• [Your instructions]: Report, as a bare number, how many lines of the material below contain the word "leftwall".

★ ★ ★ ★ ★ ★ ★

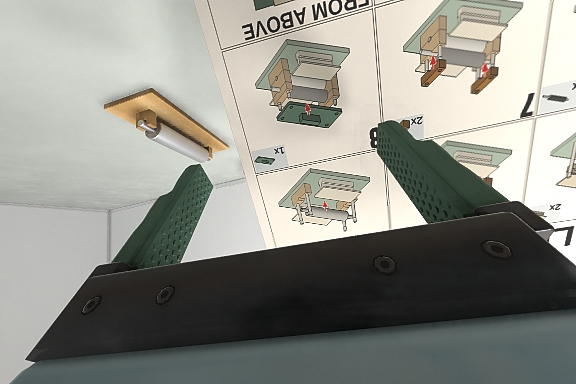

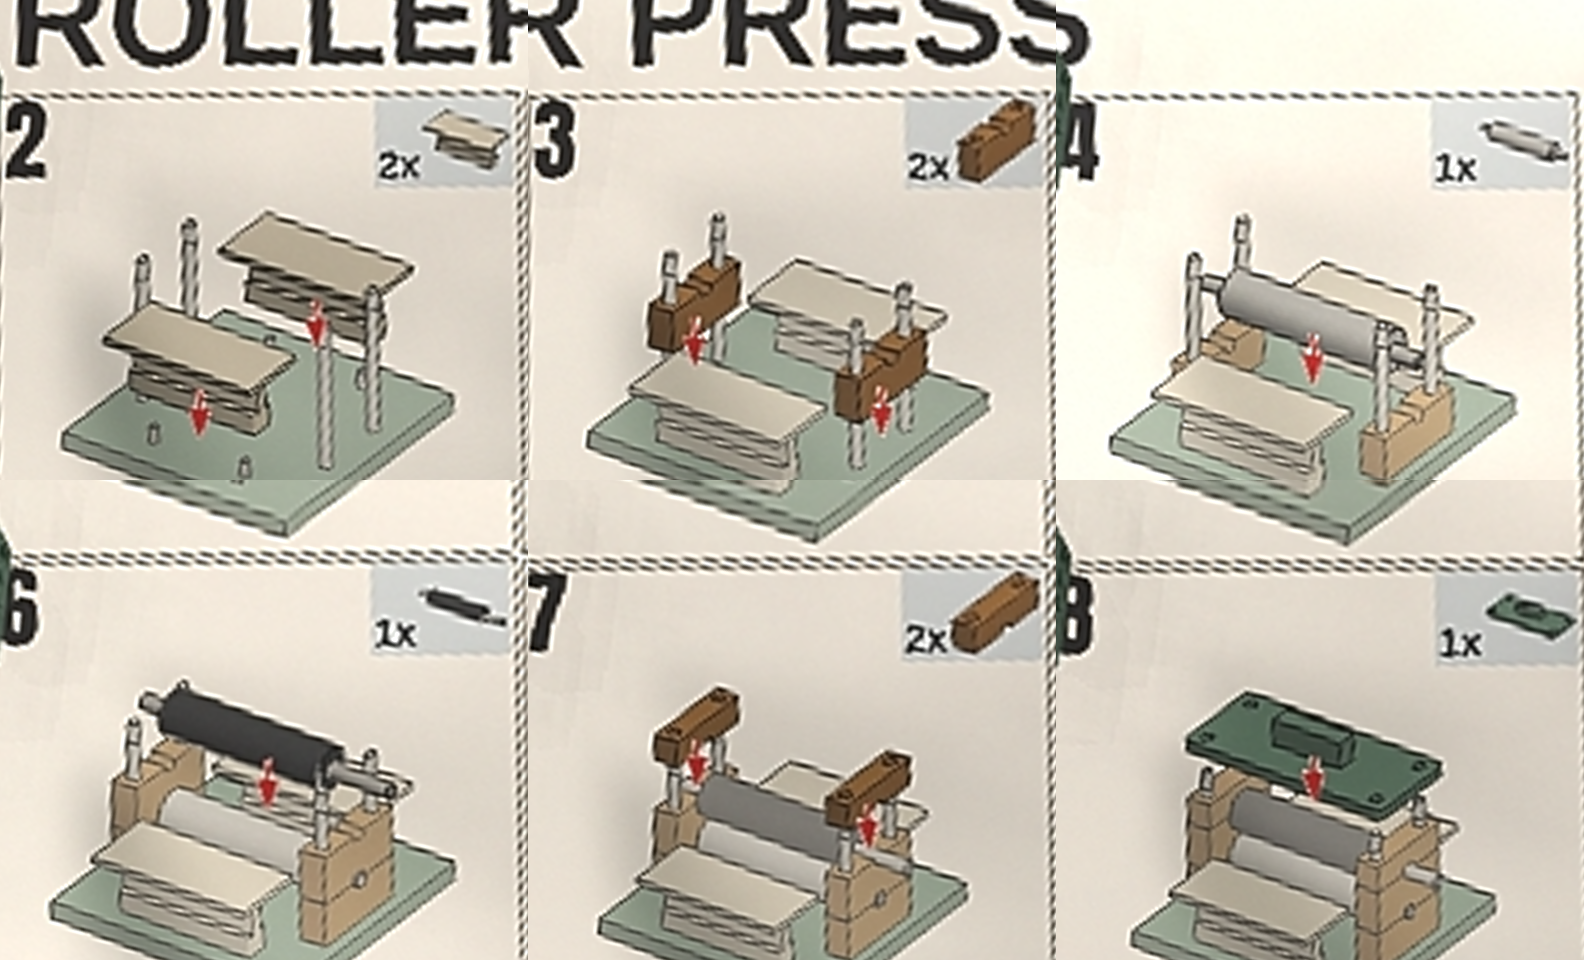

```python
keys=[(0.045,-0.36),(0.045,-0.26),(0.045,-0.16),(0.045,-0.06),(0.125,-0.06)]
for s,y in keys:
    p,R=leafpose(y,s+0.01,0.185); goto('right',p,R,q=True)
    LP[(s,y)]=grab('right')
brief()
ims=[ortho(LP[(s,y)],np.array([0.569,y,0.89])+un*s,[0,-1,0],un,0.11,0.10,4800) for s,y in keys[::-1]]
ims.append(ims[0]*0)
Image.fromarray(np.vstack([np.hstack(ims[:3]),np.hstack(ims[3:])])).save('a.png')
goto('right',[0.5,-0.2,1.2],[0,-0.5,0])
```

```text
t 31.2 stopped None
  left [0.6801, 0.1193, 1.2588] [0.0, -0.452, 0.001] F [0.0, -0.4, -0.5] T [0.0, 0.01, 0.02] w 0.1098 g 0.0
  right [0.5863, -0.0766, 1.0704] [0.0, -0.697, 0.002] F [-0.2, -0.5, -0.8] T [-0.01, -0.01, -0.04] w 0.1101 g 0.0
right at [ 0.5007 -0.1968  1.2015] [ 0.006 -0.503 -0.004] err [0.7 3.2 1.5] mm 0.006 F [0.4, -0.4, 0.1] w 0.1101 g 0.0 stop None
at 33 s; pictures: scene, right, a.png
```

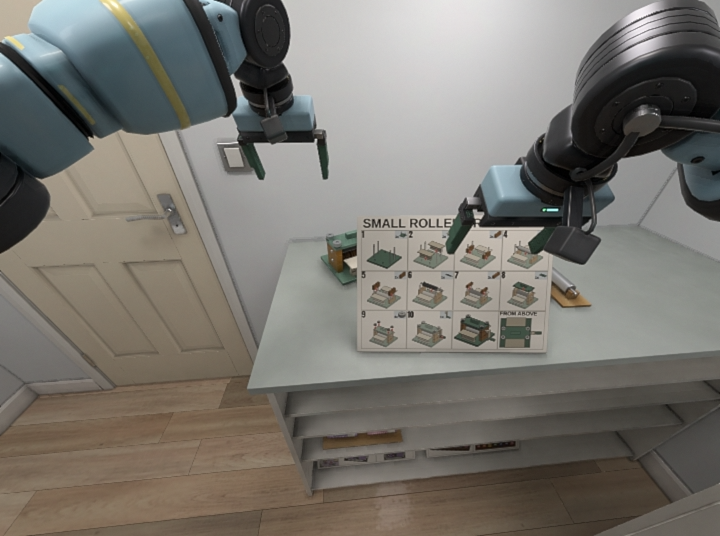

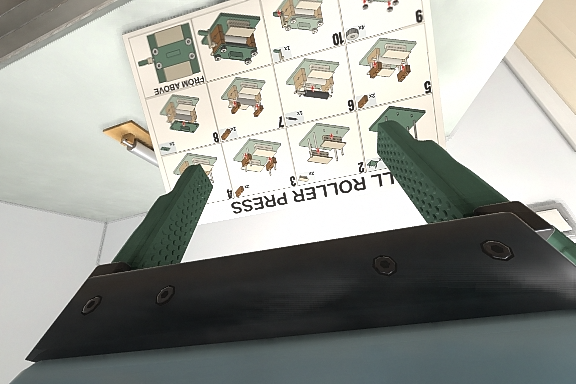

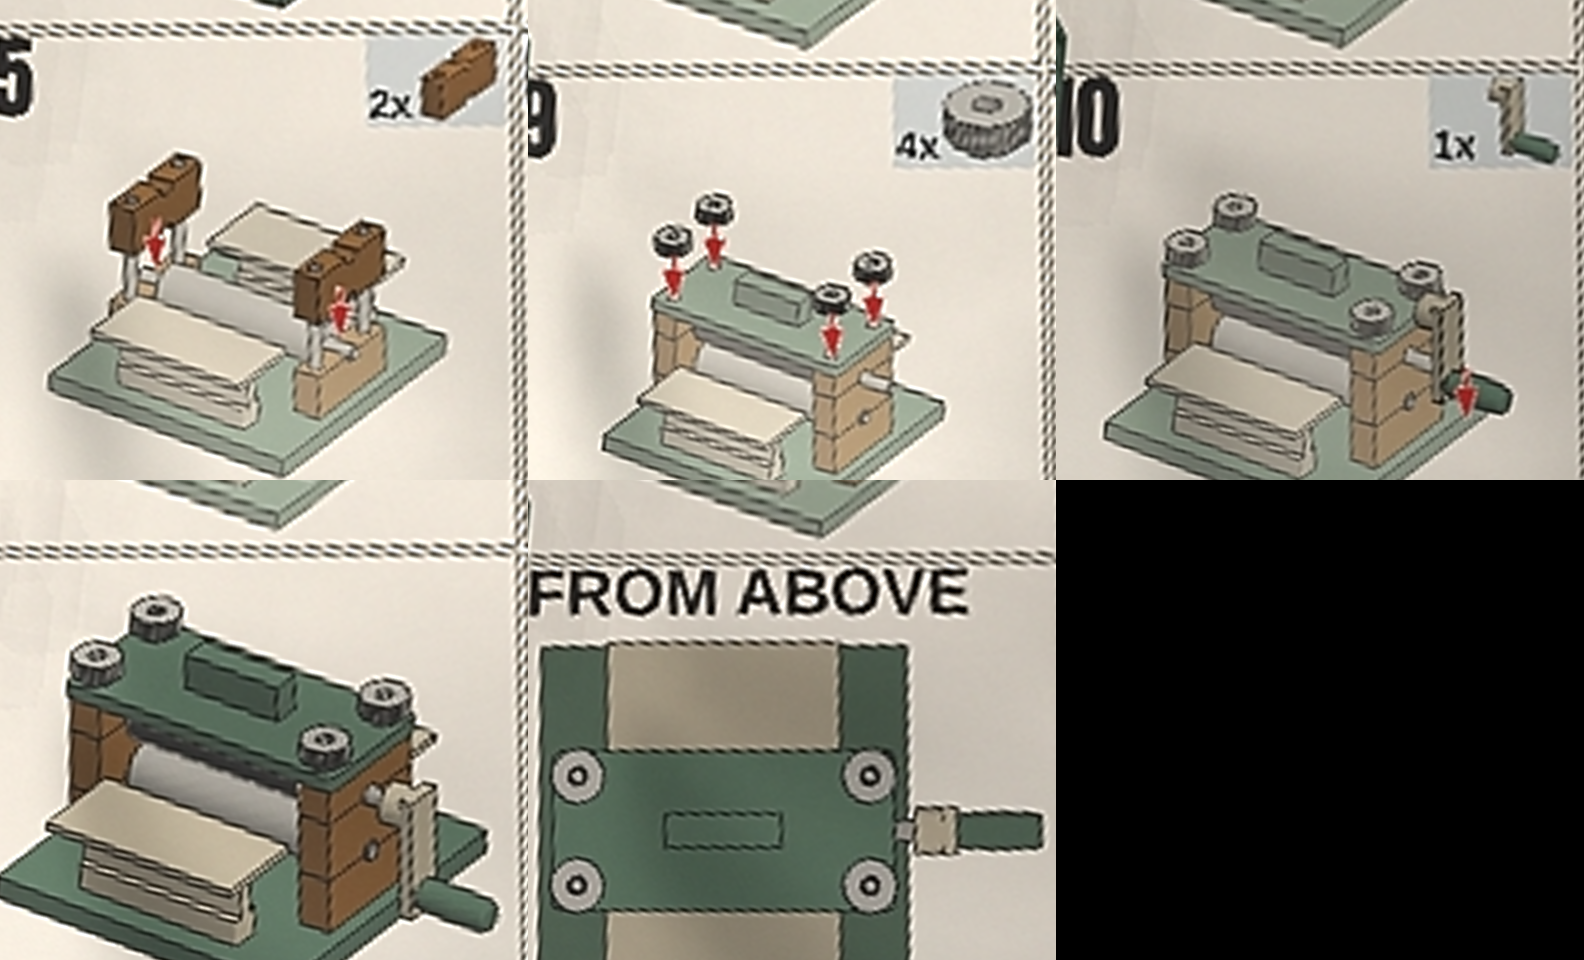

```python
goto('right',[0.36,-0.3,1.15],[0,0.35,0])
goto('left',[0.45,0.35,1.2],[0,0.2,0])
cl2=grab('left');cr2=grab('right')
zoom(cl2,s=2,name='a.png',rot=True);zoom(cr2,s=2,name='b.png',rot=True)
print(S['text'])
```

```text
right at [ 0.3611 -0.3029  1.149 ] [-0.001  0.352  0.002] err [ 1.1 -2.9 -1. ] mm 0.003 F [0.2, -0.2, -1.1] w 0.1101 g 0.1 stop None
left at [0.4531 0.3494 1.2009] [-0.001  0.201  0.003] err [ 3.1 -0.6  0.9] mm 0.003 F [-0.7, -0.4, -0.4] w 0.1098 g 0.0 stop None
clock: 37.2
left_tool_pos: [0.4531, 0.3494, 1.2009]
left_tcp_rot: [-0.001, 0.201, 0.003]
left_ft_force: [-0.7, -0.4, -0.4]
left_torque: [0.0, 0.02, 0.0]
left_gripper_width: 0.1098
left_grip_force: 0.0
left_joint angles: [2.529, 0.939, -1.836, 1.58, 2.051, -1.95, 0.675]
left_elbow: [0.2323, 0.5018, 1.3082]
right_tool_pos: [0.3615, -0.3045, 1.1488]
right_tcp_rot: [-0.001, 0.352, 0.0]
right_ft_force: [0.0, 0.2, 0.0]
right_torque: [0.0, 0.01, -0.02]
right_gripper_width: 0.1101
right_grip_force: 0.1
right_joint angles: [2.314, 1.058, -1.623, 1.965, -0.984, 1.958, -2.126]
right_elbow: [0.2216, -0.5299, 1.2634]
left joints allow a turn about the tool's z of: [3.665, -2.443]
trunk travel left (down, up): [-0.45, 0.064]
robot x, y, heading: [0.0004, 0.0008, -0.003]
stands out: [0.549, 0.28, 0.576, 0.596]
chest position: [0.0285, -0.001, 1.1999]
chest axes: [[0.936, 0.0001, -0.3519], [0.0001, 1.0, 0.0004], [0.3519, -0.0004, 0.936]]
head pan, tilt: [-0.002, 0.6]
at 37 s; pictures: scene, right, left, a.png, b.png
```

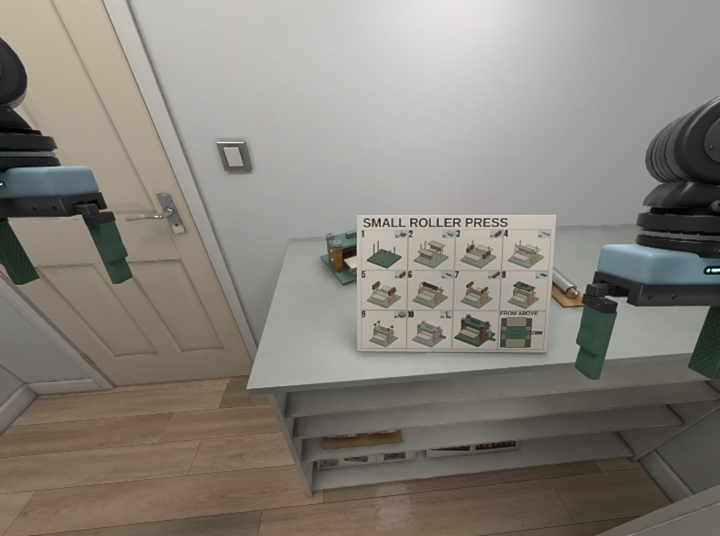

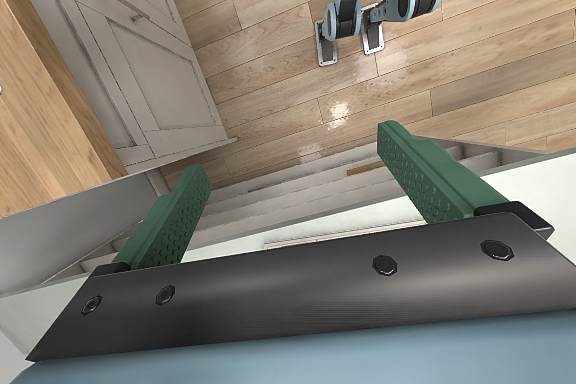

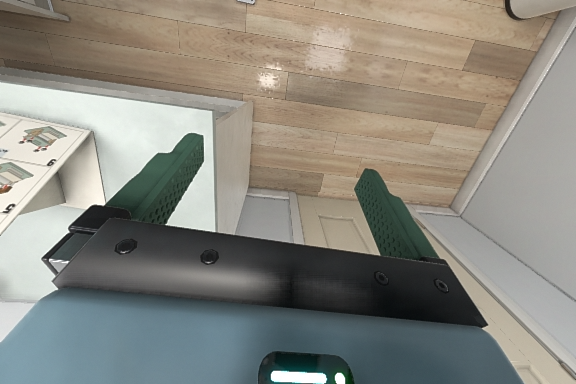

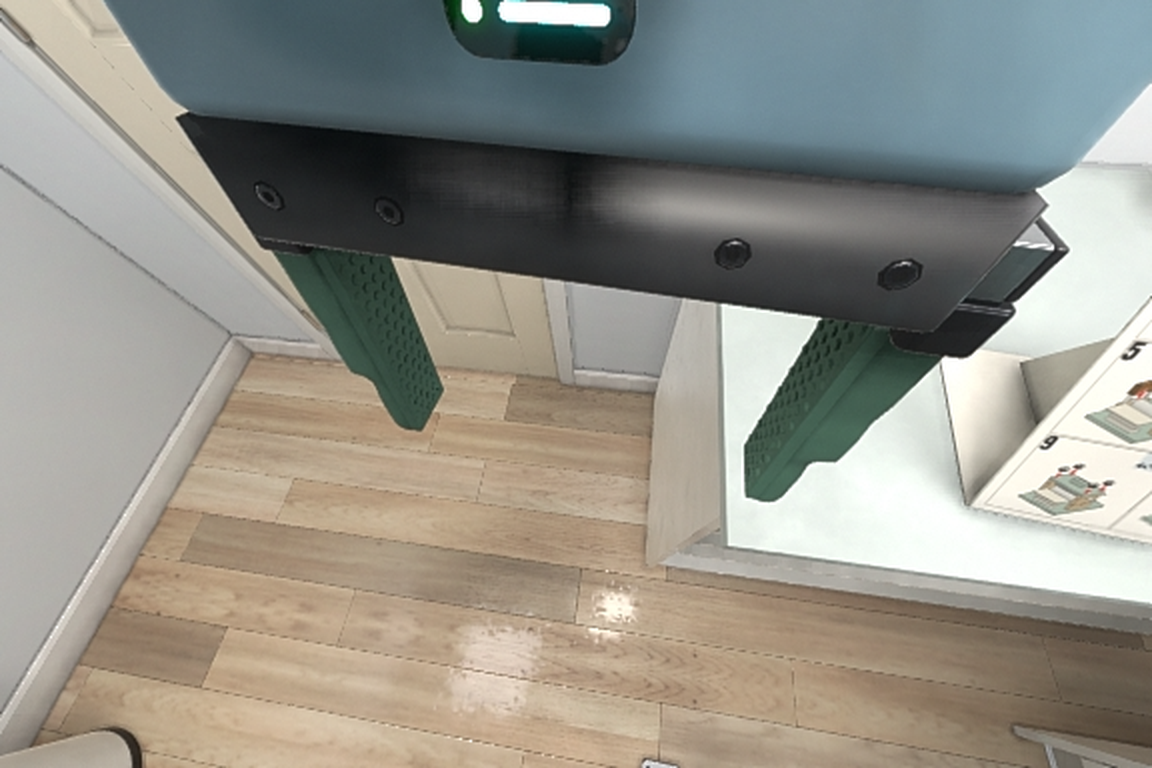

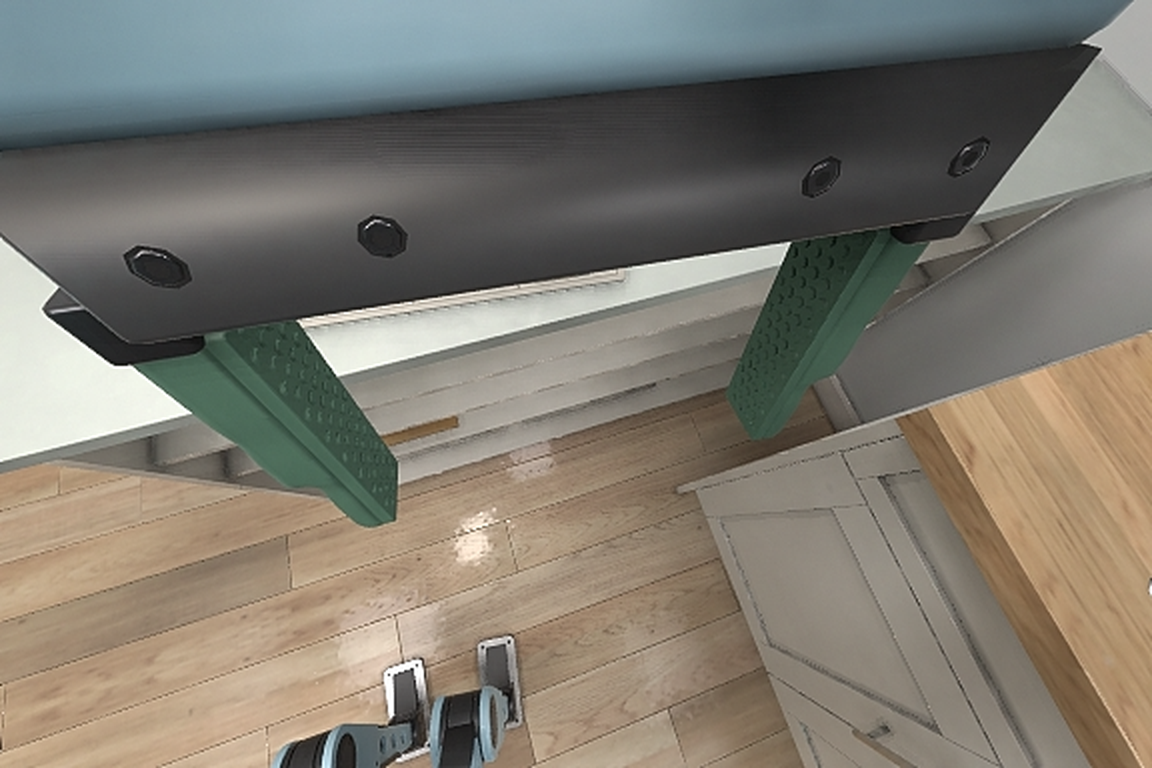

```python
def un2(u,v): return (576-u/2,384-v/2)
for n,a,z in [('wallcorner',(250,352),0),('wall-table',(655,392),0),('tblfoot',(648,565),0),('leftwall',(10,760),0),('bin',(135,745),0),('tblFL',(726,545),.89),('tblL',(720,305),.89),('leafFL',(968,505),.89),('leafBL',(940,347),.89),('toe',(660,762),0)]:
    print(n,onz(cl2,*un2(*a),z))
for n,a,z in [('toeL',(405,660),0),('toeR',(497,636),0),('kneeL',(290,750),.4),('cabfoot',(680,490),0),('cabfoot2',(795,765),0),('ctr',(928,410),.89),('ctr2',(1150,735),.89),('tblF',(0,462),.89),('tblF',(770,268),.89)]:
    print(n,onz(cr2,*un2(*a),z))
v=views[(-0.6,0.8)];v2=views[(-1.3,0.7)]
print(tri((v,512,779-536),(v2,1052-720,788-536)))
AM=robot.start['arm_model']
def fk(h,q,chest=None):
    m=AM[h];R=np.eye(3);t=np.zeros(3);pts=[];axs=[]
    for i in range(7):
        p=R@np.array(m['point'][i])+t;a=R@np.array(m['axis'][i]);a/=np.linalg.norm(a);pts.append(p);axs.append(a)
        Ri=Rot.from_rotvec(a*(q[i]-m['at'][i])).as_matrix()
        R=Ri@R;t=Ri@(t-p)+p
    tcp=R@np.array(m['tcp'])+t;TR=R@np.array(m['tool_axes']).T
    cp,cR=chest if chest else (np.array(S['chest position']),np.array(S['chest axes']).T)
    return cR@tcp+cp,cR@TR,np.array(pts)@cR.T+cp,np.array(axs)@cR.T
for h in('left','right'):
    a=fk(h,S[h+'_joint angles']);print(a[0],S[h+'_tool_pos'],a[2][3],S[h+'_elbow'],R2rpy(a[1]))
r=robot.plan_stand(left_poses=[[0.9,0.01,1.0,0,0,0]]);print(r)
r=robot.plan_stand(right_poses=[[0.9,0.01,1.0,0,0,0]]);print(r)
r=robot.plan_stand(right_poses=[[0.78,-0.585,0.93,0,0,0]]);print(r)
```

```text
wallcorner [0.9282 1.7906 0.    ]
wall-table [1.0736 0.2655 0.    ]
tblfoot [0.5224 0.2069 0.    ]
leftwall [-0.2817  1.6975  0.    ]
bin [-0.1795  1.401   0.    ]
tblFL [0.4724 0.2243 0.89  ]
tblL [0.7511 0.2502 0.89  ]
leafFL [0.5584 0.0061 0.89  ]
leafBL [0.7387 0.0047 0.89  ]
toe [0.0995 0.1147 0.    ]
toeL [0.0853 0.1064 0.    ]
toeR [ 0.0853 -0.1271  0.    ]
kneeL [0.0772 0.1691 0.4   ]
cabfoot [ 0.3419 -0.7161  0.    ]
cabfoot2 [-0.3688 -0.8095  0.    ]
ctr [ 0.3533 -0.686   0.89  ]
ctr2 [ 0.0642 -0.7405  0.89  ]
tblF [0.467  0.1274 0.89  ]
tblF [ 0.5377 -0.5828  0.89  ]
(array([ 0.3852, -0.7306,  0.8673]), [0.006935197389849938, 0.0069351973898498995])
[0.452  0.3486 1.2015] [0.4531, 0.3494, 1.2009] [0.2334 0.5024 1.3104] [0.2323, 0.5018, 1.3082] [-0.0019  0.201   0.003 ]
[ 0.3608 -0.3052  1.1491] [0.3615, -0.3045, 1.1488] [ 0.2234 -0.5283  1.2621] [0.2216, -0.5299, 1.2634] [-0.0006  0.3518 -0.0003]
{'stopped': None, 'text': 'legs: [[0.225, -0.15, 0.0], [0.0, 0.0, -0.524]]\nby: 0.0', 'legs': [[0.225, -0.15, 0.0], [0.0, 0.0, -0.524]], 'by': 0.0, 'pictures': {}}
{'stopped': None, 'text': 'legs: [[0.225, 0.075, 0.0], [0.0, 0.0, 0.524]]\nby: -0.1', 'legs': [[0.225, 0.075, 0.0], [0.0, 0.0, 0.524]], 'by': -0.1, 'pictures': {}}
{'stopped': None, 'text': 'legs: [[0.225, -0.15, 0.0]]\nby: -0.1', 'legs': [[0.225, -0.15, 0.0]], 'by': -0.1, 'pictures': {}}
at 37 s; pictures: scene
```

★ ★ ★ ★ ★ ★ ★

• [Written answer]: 2